Methods. Pancreatic acini were isolated from anaethetised c57bl/6j black mice following a previously described protocol (Behrendorff et al., 2010). Video-rate 2-photon microscope with a 60× oil immersion objective was used to image exocytotic events and the acinar lumen. To image acinar lumenal pH changes we used HPTS (800 μmol/L) excited at 950 nm and fluorescence detected at 420 - 520 nm.

Results. Acinar lumenal pH drop and recovery in areas near exocytotic events induced by physiological stimulation were observed in 2mM HEPES buffered solution (pH = 7.4) as previously described (Behrendorff et al., 2010). In 2mM HCO3 buffered solution (pH = 7.4), a similar pH drop but faster pH recovery was observed in the acinar lumen. Inhibition of TMEM16A by a selective inhibitor, T16A(inh)-A01, slowed down the pH recovery significantly in 2mM HCO3 buffered solution.

Conclusion.
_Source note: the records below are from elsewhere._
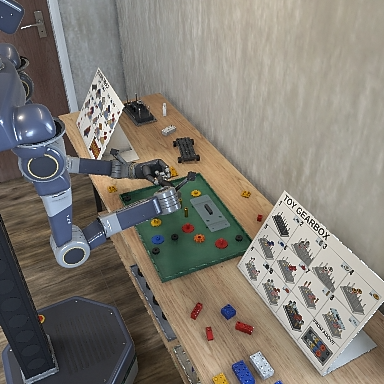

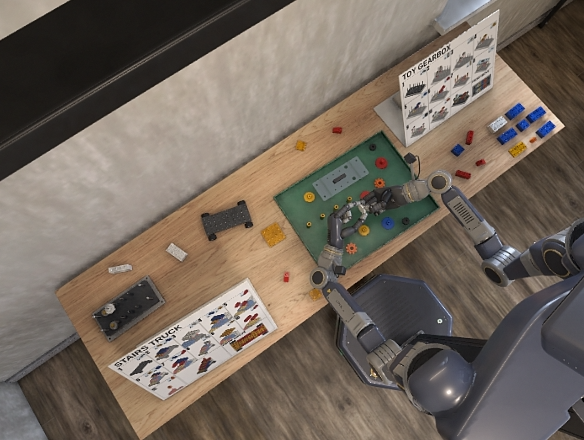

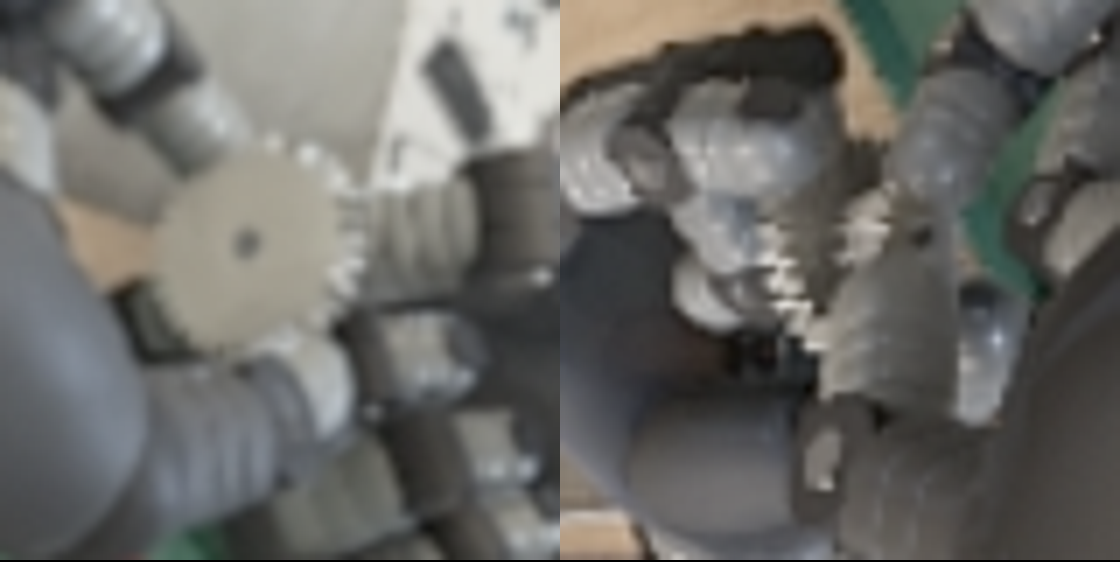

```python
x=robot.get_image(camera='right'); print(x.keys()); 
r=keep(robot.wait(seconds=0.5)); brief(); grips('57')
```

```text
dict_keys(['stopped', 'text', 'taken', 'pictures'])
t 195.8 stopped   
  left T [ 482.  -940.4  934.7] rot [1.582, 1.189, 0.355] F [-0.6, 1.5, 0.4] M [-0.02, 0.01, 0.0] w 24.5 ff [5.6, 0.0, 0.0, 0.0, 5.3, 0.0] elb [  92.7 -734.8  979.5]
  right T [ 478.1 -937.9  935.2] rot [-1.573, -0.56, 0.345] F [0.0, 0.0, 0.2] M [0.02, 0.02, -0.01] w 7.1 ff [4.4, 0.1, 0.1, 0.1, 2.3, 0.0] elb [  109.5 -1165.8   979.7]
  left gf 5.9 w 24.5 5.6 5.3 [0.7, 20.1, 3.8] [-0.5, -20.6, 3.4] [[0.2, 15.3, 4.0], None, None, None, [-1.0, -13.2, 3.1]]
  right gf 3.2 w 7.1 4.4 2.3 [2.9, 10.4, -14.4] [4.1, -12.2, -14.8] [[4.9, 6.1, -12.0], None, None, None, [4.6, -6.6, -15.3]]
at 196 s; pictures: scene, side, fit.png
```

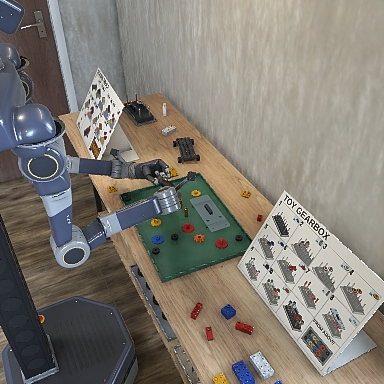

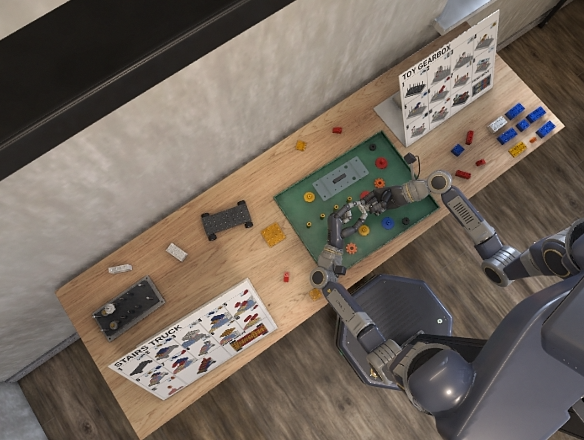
Bicarbonate secretion via TMEM16A helped pH recovery from an acid load in the acinar lumen caused by bulk proton release from exocytosis events.

Behrendorff N, Floetenmeyer M, Schwiening C & Thorn P. (2010) Gastroenterology, 139: 1711-20.

Steward MC, Ishiguro H & Case RM. (2005) Annual Review of Physiology, 67: 377-409.

Park MK, Lomax RB, Tepikin AV & Petersen OH. (2001) Proceedings of the National Academy of Sciences of the United States of America, 98: 10948-53.

Ousingsawat J, Martins JR, Schreiber R, Rock JR, Harfe BD & Kunzelmann K. (2009) The Journal of Biological Chemistry, 284: 28698-703.

Jung J, Nam JH, Park HW, Oh U, Yoon JH & Lee MG. (2013) Proceedings of the National Academy of Sciences of the United States of America 110: 360-5.

Ito K, Miyashita Y & Kasai H. (1997) The EMBO Journal, 16: 242-51.